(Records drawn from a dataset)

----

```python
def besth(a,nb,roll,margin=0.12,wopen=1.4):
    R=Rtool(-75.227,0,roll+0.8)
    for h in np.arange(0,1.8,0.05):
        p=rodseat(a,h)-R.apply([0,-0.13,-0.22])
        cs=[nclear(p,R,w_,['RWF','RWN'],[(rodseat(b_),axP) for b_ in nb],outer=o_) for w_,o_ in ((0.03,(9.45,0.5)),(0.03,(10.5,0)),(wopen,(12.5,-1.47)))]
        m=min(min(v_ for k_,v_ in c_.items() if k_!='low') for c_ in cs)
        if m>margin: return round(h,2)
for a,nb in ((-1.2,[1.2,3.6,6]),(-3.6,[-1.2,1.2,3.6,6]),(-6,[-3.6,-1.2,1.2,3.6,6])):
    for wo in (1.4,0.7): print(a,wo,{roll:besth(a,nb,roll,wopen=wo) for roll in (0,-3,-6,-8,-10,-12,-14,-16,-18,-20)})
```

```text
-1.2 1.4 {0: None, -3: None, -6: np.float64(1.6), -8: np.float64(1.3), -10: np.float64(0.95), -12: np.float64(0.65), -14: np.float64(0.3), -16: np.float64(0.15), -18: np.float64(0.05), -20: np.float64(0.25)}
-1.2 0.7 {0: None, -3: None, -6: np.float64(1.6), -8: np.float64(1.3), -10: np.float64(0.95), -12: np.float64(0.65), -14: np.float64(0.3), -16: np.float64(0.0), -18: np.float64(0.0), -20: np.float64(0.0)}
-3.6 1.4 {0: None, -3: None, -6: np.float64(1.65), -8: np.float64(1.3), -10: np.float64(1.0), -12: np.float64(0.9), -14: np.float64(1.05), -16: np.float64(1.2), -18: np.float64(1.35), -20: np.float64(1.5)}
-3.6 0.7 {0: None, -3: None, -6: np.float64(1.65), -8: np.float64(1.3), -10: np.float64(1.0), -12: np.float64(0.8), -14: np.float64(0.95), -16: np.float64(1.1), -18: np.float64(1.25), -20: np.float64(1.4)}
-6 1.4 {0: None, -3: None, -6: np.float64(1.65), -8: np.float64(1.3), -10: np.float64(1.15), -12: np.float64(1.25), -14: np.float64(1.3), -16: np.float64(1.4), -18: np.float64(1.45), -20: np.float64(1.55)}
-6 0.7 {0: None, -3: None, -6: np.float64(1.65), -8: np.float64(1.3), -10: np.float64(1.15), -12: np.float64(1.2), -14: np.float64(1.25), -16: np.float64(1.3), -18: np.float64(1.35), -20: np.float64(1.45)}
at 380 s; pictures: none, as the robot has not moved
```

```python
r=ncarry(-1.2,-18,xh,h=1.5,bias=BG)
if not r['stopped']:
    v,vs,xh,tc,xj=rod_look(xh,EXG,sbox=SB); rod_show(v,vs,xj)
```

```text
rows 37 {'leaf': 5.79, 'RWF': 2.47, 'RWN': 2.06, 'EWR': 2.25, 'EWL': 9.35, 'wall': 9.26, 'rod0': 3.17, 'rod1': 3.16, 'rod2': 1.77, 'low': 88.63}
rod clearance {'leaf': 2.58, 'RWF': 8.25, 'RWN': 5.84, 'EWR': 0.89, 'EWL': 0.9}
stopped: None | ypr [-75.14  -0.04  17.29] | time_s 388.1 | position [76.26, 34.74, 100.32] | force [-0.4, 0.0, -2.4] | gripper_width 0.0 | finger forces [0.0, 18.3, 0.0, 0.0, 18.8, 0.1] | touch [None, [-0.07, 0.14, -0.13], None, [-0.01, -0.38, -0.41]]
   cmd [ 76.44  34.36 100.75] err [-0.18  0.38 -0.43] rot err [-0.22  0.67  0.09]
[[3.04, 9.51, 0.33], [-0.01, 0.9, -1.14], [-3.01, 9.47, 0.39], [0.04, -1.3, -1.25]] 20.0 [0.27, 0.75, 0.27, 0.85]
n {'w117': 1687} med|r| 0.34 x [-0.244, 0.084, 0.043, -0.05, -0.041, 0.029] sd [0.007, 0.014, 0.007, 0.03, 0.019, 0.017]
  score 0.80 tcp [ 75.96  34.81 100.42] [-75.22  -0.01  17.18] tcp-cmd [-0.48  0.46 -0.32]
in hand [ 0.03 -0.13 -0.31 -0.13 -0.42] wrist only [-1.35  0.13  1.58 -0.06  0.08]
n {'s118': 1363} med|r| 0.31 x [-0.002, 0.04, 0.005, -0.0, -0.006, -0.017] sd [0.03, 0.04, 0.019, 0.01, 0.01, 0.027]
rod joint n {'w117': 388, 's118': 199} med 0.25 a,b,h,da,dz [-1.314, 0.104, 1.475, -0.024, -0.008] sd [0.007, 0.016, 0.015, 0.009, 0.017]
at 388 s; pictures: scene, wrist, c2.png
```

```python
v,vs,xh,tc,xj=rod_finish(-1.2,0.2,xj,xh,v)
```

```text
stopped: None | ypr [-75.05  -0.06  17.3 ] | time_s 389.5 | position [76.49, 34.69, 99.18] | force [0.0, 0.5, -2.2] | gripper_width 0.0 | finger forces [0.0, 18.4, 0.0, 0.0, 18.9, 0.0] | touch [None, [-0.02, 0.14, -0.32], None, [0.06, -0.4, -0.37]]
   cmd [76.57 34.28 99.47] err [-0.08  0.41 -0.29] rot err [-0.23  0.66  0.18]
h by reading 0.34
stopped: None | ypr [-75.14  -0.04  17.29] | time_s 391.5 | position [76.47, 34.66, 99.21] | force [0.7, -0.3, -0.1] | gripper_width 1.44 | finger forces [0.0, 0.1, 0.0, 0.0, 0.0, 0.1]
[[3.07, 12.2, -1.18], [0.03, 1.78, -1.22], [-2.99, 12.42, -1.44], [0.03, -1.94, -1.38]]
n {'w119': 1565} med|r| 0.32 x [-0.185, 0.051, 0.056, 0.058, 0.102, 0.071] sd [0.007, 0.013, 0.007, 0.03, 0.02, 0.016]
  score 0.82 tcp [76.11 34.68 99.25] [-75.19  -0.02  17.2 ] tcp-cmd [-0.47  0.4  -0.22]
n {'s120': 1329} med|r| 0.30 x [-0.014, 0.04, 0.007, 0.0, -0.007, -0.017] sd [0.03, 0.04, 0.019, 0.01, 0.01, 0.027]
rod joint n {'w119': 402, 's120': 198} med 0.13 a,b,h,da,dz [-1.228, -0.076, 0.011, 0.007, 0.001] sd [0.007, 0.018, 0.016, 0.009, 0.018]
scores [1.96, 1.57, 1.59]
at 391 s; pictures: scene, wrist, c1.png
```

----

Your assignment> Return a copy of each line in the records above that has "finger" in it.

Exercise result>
stopped: None | ypr [-75.14  -0.04  17.29] | time_s 388.1 | position [76.26, 34.74, 100.32] | force [-0.4, 0.0, -2.4] | gripper_width 0.0 | finger forces [0.0, 18.3, 0.0, 0.0, 18.8, 0.1] | touch [None, [-0.07, 0.14, -0.13], None, [-0.01, -0.38, -0.41]]
stopped: None | ypr [-75.05  -0.06  17.3 ] | time_s 389.5 | position [76.49, 34.69, 99.18] | force [0.0, 0.5, -2.2] | gripper_width 0.0 | finger forces [0.0, 18.4, 0.0, 0.0, 18.9, 0.0] | touch [None, [-0.02, 0.14, -0.32], None, [0.06, -0.4, -0.37]]
stopped: None | ypr [-75.14  -0.04  17.29] | time_s 391.5 | position [76.47, 34.66, 99.21] | force [0.7, -0.3, -0.1] | gripper_width 1.44 | finger forces [0.0, 0.1, 0.0, 0.0, 0.0, 0.1]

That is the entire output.